American actor and comedian (1907–1988)

Joe Besser (born Jessel Besser; August 12, 1907 – March 1, 1988) was an American actor and comedian known for his impish humor and wimpy characters. He is best known for his brief stint as a member of The Three Stooges from 1957 to 1959. He is also remembered for his television roles: Stinky, the bratty man-child on The Abbott and Costello Show, and Jillson, the maintenance man on The Joey Bishop Show.

==Early life==
Besser was born in St. Louis, Missouri, on August 12, 1907. He was the ninth child of Morris and Fanny [Fecht] Besser, Jewish immigrants from Eastern Europe. He had seven older sisters and an older brother, Manny, who was in show business, primarily as an ethnic Jewish comic. From an early age, Joe was fascinated with show business, especially the magic act of Howard Thurston that visited St. Louis annually. When Joe was 12, Thurston allowed him to be an audience plant. Besser was so excited by this that he sneaked into Thurston's train after the St. Louis run of the show and was discovered the next day in Detroit sleeping on top of the lion's cage.

Thurston informed Besser's parents of the situation and trained him as an assistant. The first act involved pulling a rabbit out of a hat. The trick involved two rabbits, one hidden in a pocket of Thurston's cape. But young Besser was so nervous that he botched it badly, pulling out the rabbit from the cape at the same time the other rabbit was on display, before the trick had been performed. The audience roared with laughter, and Besser from then on was assigned "comic mishap" roles only. Besser was placed by St. Louis juvenile authorities in a "corrective school" (reform school) at age 12.

== Acting career ==
Besser remained in show business and developed a comic character: an impish but whiny and bratty man who was easily excitable and upset, throwing temper tantrums with little provocation. Besser, with his frequent outbursts of "You crazy, youuuuu!" and "Not so faaaaaast!" or "Not so harrrrd!!" became a vaudeville headliner, and movie and radio appearances soon followed.

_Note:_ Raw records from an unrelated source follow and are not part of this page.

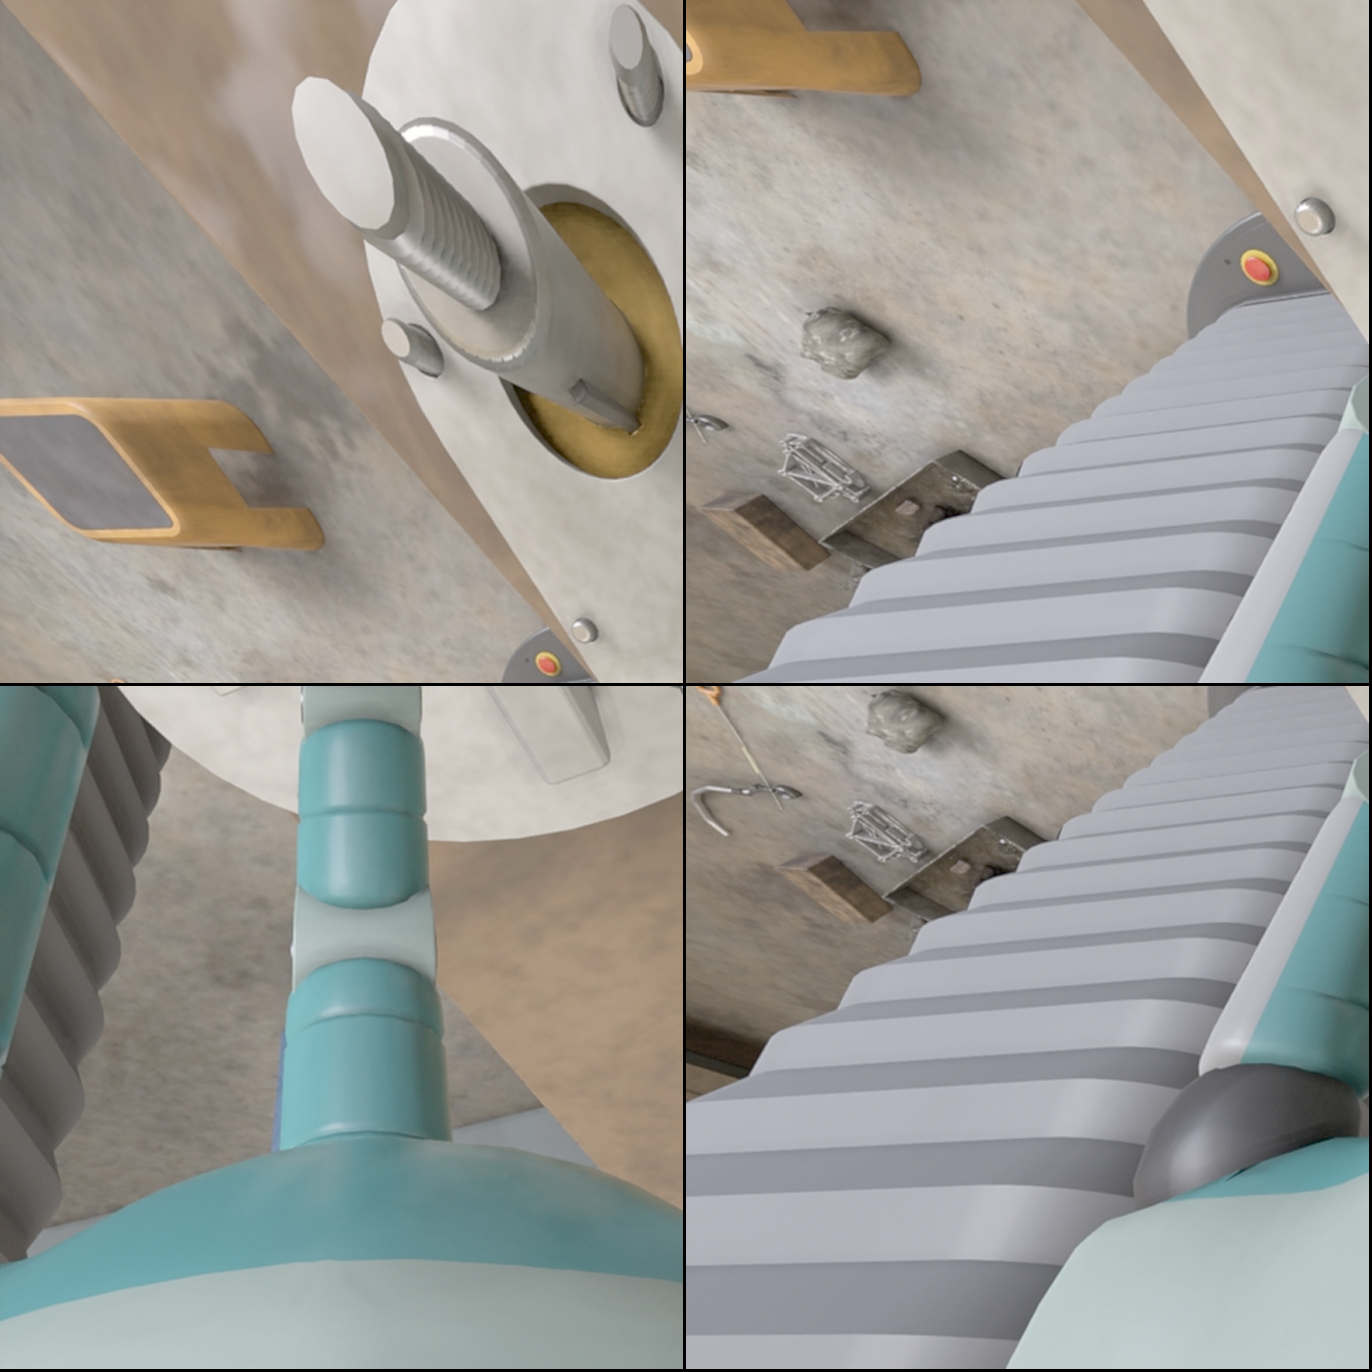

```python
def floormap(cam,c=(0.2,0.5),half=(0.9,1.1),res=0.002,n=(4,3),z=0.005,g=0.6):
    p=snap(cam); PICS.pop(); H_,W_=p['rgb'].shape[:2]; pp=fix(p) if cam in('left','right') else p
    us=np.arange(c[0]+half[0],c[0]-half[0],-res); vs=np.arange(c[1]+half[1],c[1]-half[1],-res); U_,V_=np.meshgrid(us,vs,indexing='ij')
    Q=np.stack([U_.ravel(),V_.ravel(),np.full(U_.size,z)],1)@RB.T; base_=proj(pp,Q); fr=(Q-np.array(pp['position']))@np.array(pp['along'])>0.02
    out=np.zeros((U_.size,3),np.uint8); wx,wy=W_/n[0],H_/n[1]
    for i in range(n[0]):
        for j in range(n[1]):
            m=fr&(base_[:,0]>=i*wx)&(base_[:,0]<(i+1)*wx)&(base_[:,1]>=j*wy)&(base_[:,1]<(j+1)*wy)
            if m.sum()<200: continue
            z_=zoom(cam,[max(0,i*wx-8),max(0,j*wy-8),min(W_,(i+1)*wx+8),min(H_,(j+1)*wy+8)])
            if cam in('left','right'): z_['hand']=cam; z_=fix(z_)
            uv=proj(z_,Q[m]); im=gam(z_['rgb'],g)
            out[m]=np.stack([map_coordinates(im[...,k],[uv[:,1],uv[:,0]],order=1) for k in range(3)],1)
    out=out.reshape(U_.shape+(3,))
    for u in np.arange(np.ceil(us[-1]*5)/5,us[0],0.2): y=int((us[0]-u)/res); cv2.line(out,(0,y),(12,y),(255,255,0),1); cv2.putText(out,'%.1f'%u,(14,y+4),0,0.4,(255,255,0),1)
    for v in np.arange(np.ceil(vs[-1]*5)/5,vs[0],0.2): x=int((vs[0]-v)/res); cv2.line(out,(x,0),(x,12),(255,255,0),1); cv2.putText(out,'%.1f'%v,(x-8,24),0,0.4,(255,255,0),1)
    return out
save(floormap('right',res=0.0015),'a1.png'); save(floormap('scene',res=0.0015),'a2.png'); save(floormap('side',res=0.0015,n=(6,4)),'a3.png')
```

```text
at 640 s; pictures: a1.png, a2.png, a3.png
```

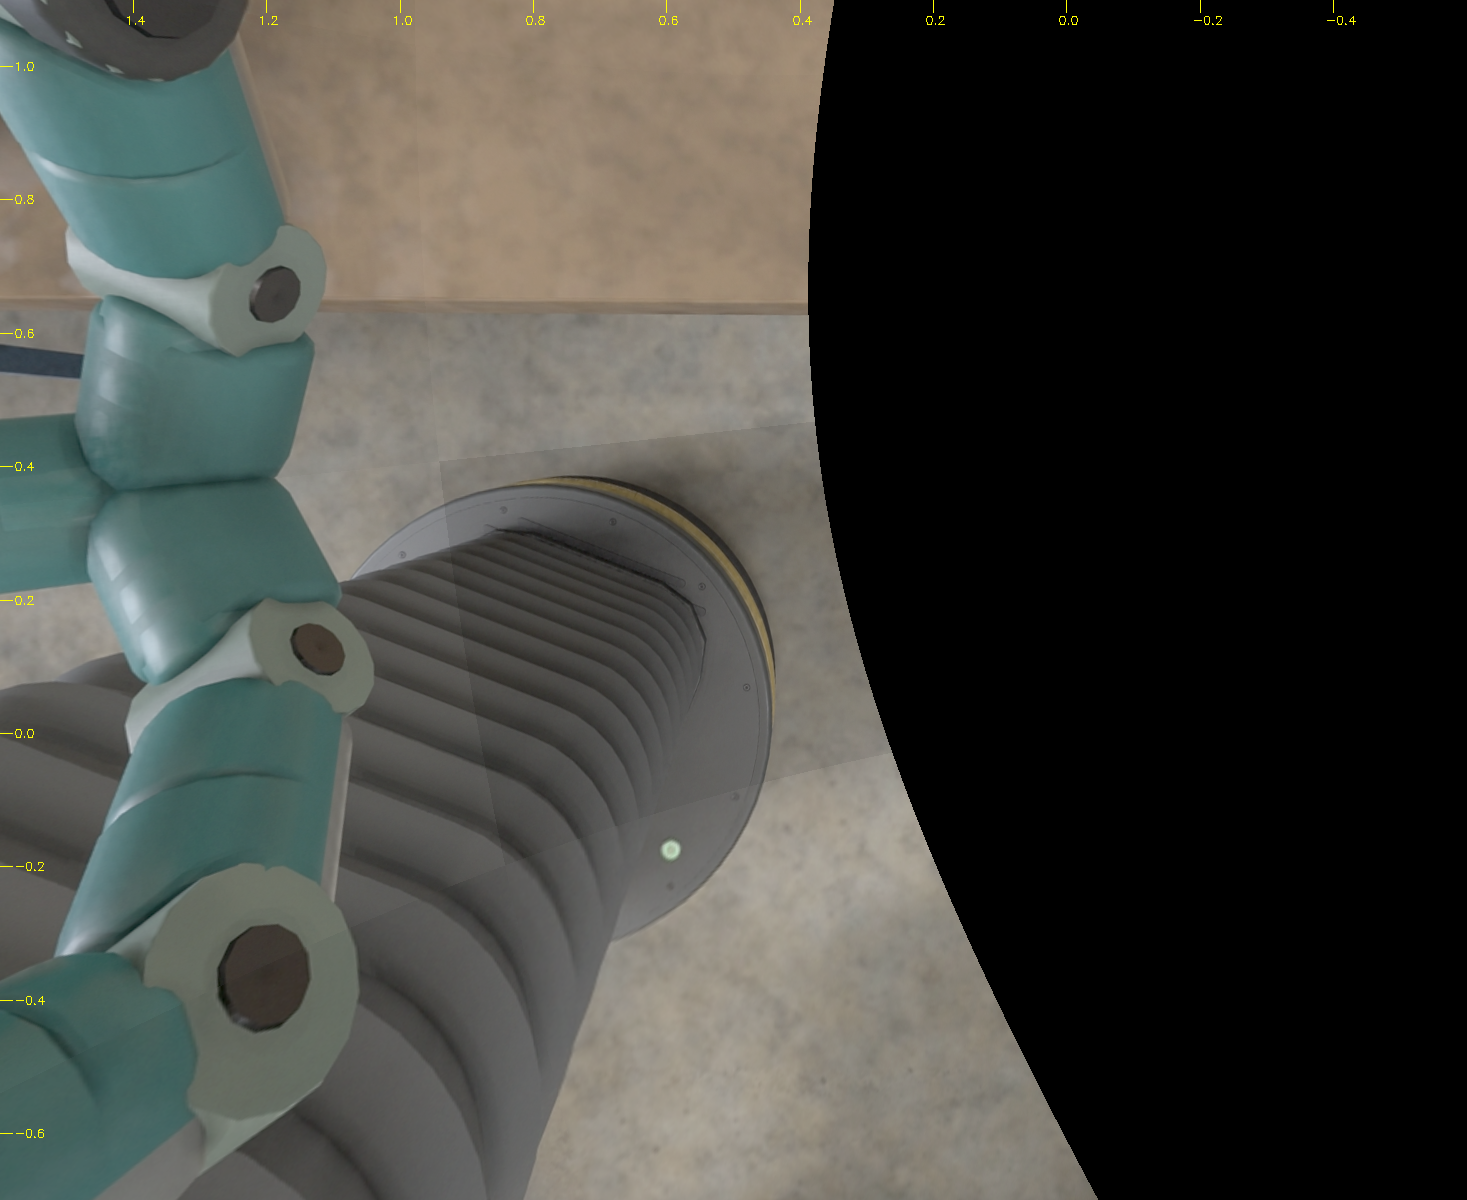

The comedy team of Olsen and Johnson, whose Broadway revues were fast-paced collections of songs and blackouts, hired Joe Besser to join their Broadway show Sons o' Fun. He appeared in five sketches, including one as the sissified "Cowboy Joe". Besser's noisy intrusions fit the Olsen & Johnson style perfectly, and Besser's work caught the attention of the Shubert brothers, who signed Besser to a theatrical contract. Columbia Pictures hired Besser away from the Shuberts, and Besser relocated to Hollywood in 1944, where he brought his comic character to feature-length musical comedies like Hey, Rookie and Eadie Was a Lady (1945). On May 9, 1946, Besser appeared on the pioneering NBC television program Hour Glass, performing his "Army Drill" routine with stage partner Jimmy Little. According to an article in the May 27, 1946 issue of Life magazine, the show was seen by about 20,000 people on about 3,500 television sets, mostly in the New York City area. During this period, he appeared on the Jack Benny radio program in the episode entitled "Jack Prepares For Carnegie Hall" in June, 1943. Besser's persona was sufficiently well known that he was frequently caricatured in Looney Tunes animated shorts of the era. He appeared in the action film The Desert Hawk (1950).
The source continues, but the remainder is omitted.